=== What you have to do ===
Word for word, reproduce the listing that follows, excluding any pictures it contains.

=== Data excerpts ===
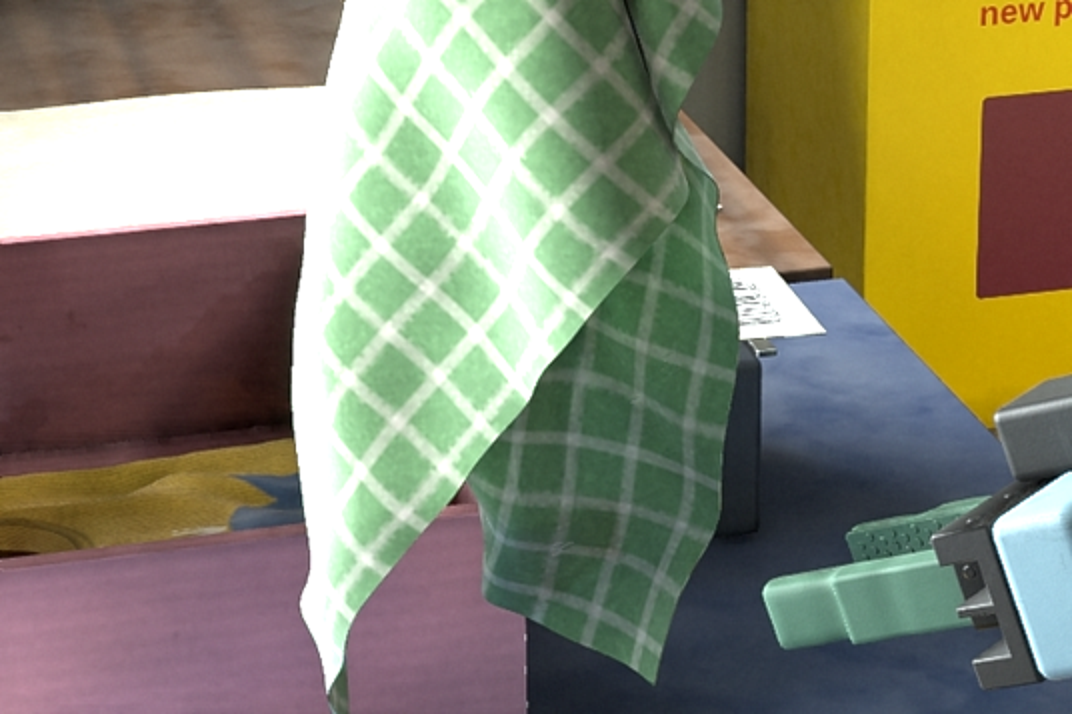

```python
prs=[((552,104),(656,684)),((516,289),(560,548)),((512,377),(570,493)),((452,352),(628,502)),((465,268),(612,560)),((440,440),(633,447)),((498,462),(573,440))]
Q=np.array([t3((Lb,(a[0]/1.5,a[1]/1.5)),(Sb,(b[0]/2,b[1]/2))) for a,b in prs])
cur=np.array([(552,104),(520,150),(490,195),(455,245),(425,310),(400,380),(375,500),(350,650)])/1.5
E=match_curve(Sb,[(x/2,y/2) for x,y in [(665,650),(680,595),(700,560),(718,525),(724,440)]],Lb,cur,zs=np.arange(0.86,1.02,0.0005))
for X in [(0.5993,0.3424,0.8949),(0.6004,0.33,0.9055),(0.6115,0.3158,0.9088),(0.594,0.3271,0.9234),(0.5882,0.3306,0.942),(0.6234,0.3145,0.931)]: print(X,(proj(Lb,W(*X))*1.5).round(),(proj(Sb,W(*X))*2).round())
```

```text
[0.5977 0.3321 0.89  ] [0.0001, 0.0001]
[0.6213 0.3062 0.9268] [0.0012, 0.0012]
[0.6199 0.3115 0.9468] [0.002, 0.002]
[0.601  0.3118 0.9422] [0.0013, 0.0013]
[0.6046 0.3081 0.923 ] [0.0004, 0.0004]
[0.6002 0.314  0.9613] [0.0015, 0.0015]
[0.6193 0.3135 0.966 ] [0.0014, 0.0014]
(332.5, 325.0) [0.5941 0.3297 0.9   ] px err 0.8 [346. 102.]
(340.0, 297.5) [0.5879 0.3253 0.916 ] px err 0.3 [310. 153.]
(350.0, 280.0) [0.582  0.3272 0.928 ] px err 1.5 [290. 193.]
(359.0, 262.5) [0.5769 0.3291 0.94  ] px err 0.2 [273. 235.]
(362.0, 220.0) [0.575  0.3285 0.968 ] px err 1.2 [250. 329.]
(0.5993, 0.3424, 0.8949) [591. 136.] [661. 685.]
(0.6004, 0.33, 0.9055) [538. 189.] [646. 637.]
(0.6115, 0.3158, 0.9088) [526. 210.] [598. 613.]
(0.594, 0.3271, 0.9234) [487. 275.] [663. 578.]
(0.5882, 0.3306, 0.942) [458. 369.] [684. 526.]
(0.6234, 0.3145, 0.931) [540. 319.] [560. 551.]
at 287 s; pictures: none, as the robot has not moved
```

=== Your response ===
```python
prs=[((552,104),(656,684)),((516,289),(560,548)),((512,377),(570,493)),((452,352),(628,502)),((465,268),(612,560)),((440,440),(633,447)),((498,462),(573,440))]
Q=np.array([t3((Lb,(a[0]/1.5,a[1]/1.5)),(Sb,(b[0]/2,b[1]/2))) for a,b in prs])
cur=np.array([(552,104),(520,150),(490,195),(455,245),(425,310),(400,380),(375,500),(350,650)])/1.5
E=match_curve(Sb,[(x/2,y/2) for x,y in [(665,650),(680,595),(700,560),(718,525),(724,440)]],Lb,cur,zs=np.arange(0.86,1.02,0.0005))
for X in [(0.5993,0.3424,0.8949),(0.6004,0.33,0.9055),(0.6115,0.3158,0.9088),(0.594,0.3271,0.9234),(0.5882,0.3306,0.942),(0.6234,0.3145,0.931)]: print(X,(proj(Lb,W(*X))*1.5).round(),(proj(Sb,W(*X))*2).round())
```

```text
[0.5977 0.3321 0.89  ] [0.0001, 0.0001]
[0.6213 0.3062 0.9268] [0.0012, 0.0012]
[0.6199 0.3115 0.9468] [0.002, 0.002]
[0.601  0.3118 0.9422] [0.0013, 0.0013]
[0.6046 0.3081 0.923 ] [0.0004, 0.0004]
[0.6002 0.314  0.9613] [0.0015, 0.0015]
[0.6193 0.3135 0.966 ] [0.0014, 0.0014]
(332.5, 325.0) [0.5941 0.3297 0.9   ] px err 0.8 [346. 102.]
(340.0, 297.5) [0.5879 0.3253 0.916 ] px err 0.3 [310. 153.]
(350.0, 280.0) [0.582  0.3272 0.928 ] px err 1.5 [290. 193.]
(359.0, 262.5) [0.5769 0.3291 0.94  ] px err 0.2 [273. 235.]
(362.0, 220.0) [0.575  0.3285 0.968 ] px err 1.2 [250. 329.]
(0.5993, 0.3424, 0.8949) [591. 136.] [661. 685.]
(0.6004, 0.33, 0.9055) [538. 189.] [646. 637.]
(0.6115, 0.3158, 0.9088) [526. 210.] [598. 613.]
(0.594, 0.3271, 0.9234) [487. 275.] [663. 578.]
(0.5882, 0.3306, 0.942) [458. 369.] [684. 526.]
(0.6234, 0.3145, 0.931) [540. 319.] [560. 551.]
at 287 s; pictures: none, as the robot has not moved
```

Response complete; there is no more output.